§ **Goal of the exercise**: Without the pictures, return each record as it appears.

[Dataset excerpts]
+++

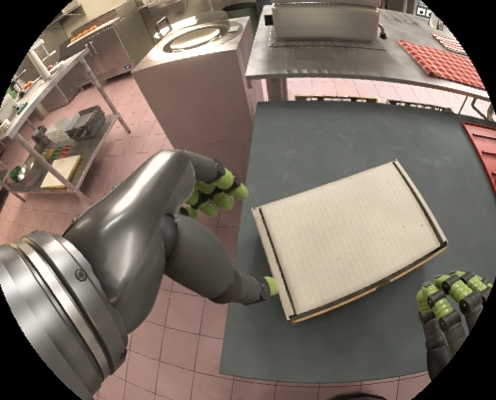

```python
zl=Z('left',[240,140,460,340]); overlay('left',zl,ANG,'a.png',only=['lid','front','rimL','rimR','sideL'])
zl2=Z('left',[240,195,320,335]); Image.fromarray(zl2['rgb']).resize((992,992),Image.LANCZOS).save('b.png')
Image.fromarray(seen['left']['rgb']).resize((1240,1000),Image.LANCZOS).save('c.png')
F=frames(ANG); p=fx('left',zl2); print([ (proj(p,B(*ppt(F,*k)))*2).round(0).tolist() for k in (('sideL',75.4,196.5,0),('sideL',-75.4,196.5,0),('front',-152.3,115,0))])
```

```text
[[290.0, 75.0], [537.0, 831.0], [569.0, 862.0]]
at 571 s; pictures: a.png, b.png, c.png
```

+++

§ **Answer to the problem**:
```python
zl=Z('left',[240,140,460,340]); overlay('left',zl,ANG,'a.png',only=['lid','front','rimL','rimR','sideL'])
zl2=Z('left',[240,195,320,335]); Image.fromarray(zl2['rgb']).resize((992,992),Image.LANCZOS).save('b.png')
Image.fromarray(seen['left']['rgb']).resize((1240,1000),Image.LANCZOS).save('c.png')
F=frames(ANG); p=fx('left',zl2); print([ (proj(p,B(*ppt(F,*k)))*2).round(0).tolist() for k in (('sideL',75.4,196.5,0),('sideL',-75.4,196.5,0),('front',-152.3,115,0))])
```

```text
[[290.0, 75.0], [537.0, 831.0], [569.0, 862.0]]
at 571 s; pictures: a.png, b.png, c.png
```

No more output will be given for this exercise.